Jadi wartawan sejak akhir 2003. Sebelumnya sempat menganggur setengah tahun selepas lulus dari Jurusan Ilmu Komunikasi, Universitas Gadjah Mada, Yogyakarta. Awalnya ingin jadi gitaris death metal bahkan pastor tetapi ganti haluan sebab memilih kewartawanan.

Selanjutnya

Tutup

Lyfe

Dream Theater

22 April 2012   14:06 Diperbarui: 25 Juni 2015   06:17 741
+
Laporkan Konten
Laporkan Akun
Kompasiana adalah platform blog. Konten ini menjadi tanggung jawab bloger dan tidak mewakili pandangan redaksi Kompas.
Lihat foto
Hiburan. Sumber ilustrasi: FREEPIK/Rawpixel

Lama sekali tidak menulis di blog ini. OK dicoba lagi.

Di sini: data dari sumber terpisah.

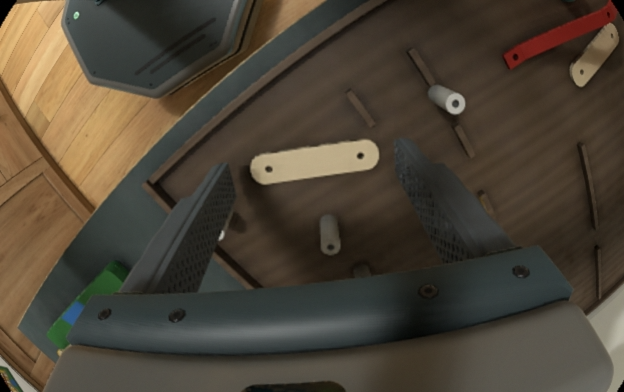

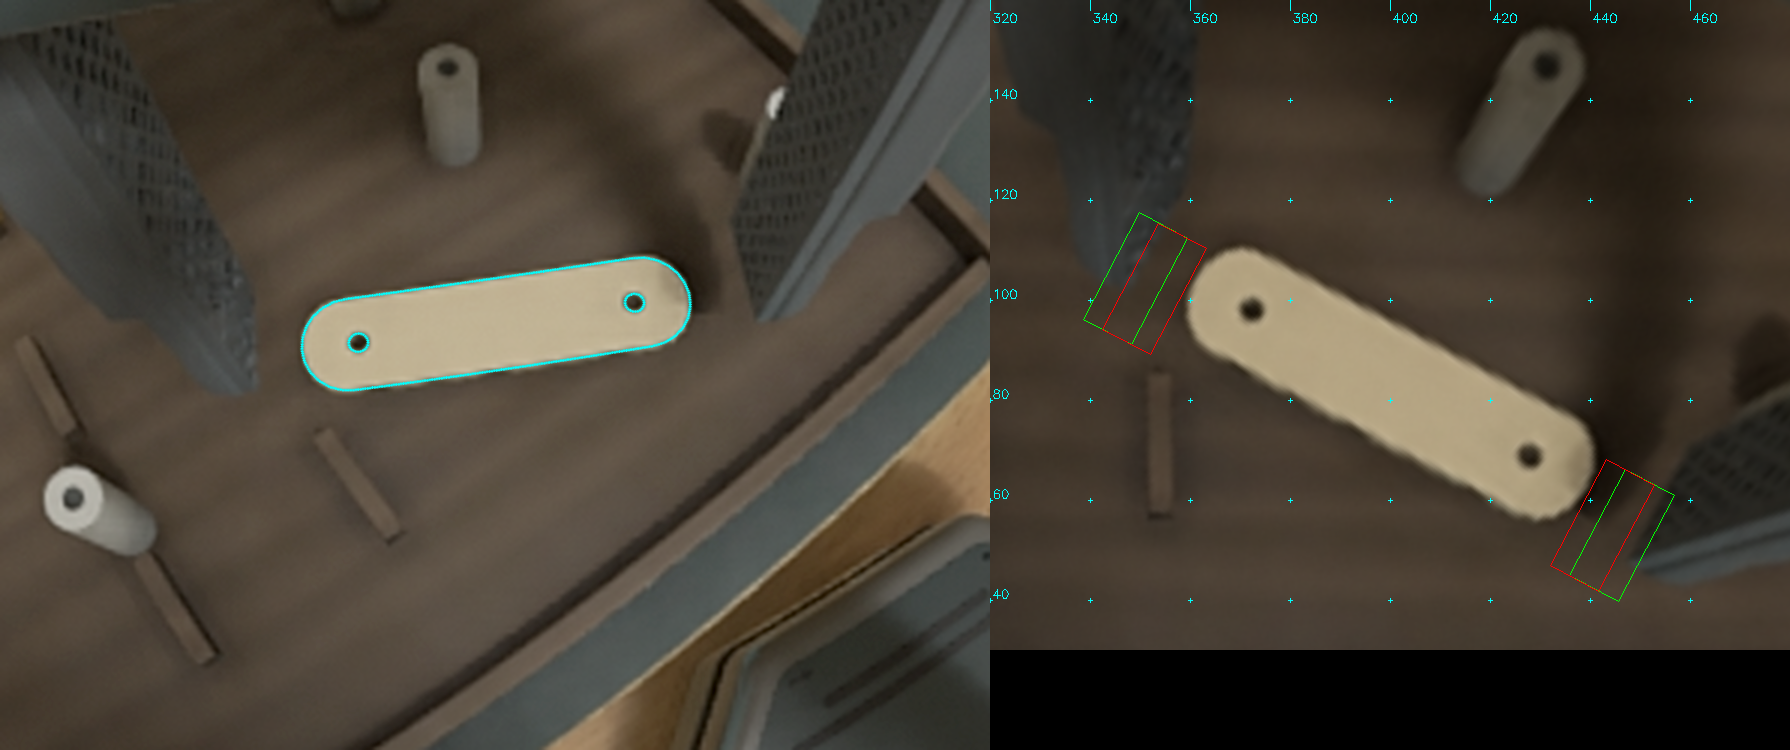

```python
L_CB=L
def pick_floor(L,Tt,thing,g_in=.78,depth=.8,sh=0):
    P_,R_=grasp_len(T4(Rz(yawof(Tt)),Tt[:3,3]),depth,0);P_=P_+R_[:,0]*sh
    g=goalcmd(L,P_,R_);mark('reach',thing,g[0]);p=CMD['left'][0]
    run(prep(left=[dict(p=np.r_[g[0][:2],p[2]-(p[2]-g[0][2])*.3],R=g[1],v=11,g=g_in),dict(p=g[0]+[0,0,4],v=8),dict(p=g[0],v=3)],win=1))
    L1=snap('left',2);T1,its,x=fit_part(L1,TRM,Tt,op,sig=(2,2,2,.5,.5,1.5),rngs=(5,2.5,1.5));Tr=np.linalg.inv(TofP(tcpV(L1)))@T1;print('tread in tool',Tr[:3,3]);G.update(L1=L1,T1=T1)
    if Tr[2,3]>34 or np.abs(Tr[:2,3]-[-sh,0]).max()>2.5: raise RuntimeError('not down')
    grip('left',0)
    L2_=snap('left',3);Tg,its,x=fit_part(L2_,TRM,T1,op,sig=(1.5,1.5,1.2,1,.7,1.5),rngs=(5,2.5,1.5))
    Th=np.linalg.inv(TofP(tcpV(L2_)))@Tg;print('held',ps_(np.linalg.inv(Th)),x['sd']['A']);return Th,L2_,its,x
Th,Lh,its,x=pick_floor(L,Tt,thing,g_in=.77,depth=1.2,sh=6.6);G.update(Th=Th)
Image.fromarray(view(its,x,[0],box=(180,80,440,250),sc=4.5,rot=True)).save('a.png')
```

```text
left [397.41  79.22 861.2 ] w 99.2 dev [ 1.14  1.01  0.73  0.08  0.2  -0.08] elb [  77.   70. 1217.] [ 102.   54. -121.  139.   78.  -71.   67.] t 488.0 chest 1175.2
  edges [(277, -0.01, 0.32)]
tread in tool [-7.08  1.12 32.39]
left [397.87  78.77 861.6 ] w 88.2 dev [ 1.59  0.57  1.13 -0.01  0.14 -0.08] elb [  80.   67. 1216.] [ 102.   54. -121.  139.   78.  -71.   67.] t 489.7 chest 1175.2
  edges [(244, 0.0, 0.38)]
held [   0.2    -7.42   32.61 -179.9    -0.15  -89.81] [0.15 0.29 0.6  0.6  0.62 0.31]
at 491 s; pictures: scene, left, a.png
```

Lagu Bridges In The Sky dari album A Dramatic Turn of Events mengawali  konser Dream Theater 'A Dramatic Tour of Events - World Tour 2012' di Mata Elang International Stadium, Pantai Karnaval Ancol, Jakarta, Sabtu (21/4). Inilah konser perdana tetapi boleh jadi yang terakhir dari supergrup rock progesif Dream Theater di Indonesia. Rasanya, tidak berlebihan apabila saya menyatakan konser itu ditunggu-tunggu para pecinta musik Dream Theater; grup yang saat didirikan pada 1985 bernama awal Majesty oleh gitaris John Peter Petrucci (lahir 1967), basis John Ro Myung (lahir 1967), dan drumer Michael Stephen Portnoy (lahir 1967) saat masih berstatus mahasiswa Berklee College of Music, Boston, Massachusetts, Amerika Serikat.

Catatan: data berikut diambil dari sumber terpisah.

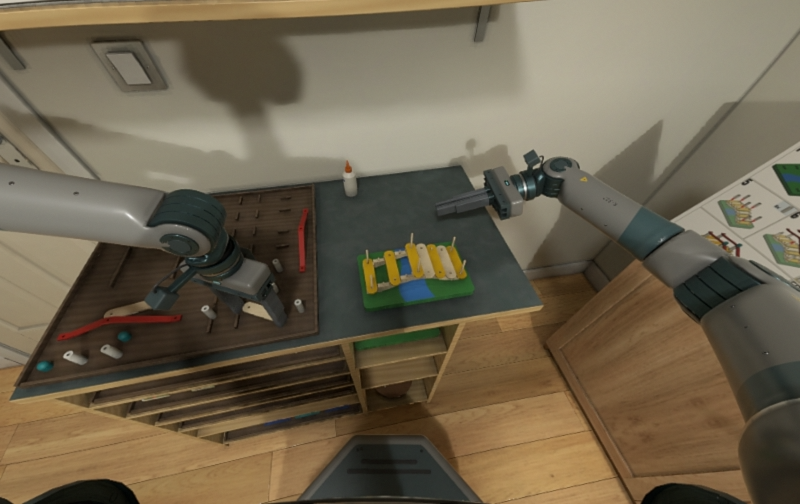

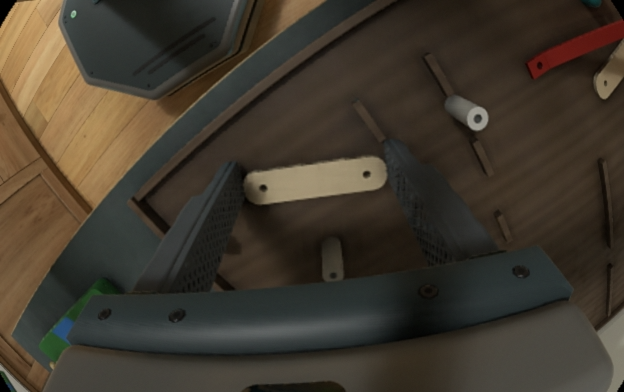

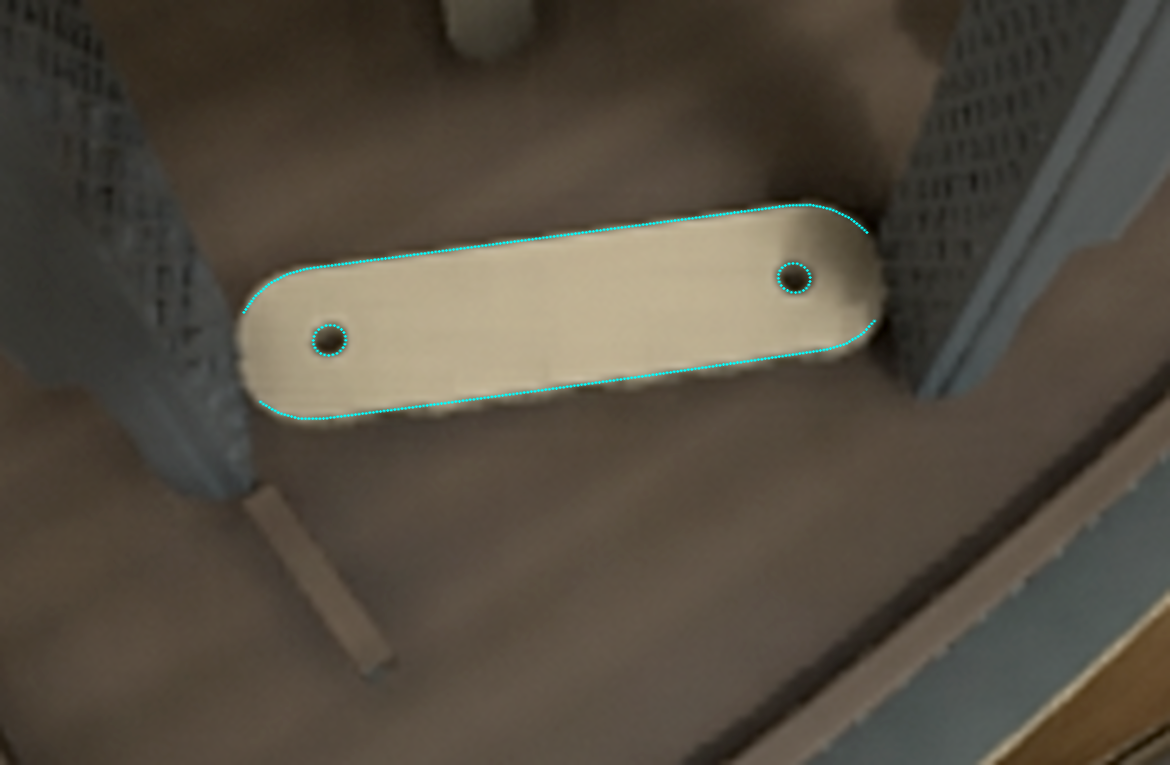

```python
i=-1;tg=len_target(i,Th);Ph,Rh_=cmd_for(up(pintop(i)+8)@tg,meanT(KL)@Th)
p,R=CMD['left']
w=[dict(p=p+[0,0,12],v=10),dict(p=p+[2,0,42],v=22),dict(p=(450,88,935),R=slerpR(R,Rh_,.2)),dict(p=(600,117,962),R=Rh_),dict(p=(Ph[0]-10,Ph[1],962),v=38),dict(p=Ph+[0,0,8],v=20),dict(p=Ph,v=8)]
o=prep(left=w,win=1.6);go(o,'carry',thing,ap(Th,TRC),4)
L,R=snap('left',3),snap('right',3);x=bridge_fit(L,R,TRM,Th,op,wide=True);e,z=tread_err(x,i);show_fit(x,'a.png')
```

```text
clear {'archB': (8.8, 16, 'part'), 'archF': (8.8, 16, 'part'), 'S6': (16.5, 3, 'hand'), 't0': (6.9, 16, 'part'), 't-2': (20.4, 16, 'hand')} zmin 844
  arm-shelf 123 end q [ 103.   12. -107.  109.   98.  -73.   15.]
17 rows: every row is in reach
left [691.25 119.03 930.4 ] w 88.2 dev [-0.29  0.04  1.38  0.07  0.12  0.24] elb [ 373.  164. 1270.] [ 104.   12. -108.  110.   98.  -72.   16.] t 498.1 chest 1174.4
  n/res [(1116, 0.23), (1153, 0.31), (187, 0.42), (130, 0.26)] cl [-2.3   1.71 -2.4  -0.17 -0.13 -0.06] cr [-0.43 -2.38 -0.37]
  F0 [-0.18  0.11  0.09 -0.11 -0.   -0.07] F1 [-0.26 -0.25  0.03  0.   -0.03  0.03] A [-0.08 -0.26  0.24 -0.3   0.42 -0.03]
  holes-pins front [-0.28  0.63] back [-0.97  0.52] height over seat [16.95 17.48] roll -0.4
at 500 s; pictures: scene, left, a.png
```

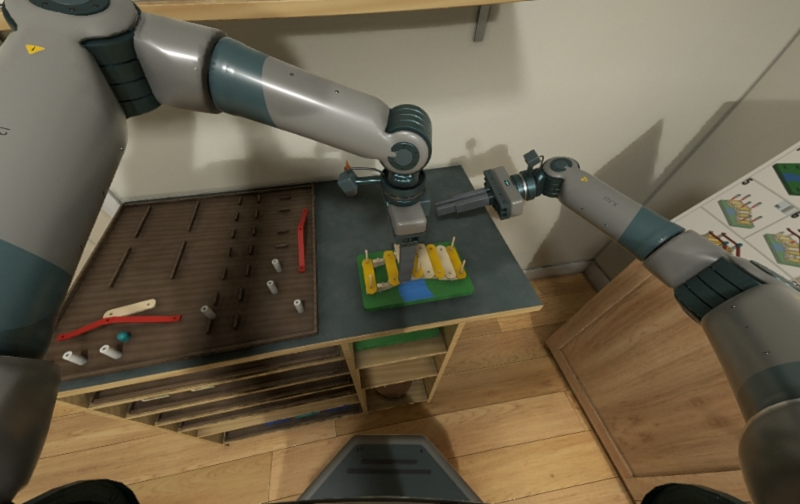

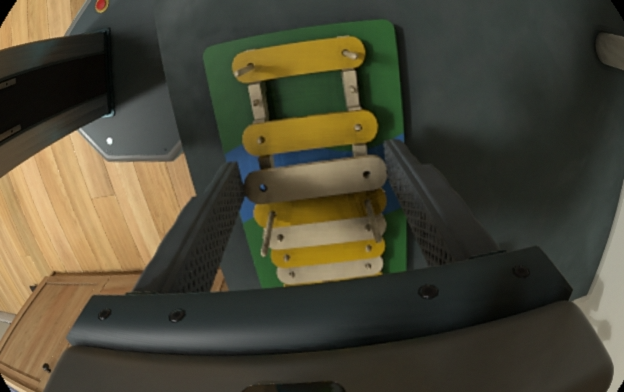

Mengapa saya berani mengklaim konser yang menurut rencana dimulai pukul 19.30 tetapi mundur menjadi 21.30 itu ditunggu-tunggu? Saya rasa, kurun lima tahun ini, isu Dream Theater akan menggelar konser di Indonesia, khususnya Jakarta, cukup gencar dibicarakan di kalangan pecinta grup. Hampir setiap tahun jika ada grup besar akan konser di Indonesia, terselenting pula pertanyaan apakah Dream Theater yang telah menghasilkan setidaknya 11 album studio, 5 album live (konser), 1 album kompilasi (kumpulan lagu yang dianggap lebih baik), 2 album extended play (gabungan beberapa single tetapi belum berkarakter penuh sebagai album studi0), 18 single, 7 album video, 11 video musik, dan 20 bootleg (hasil rekaman yang tidak dirilis resmi oleh perusahaan rekaman), juga akan konser?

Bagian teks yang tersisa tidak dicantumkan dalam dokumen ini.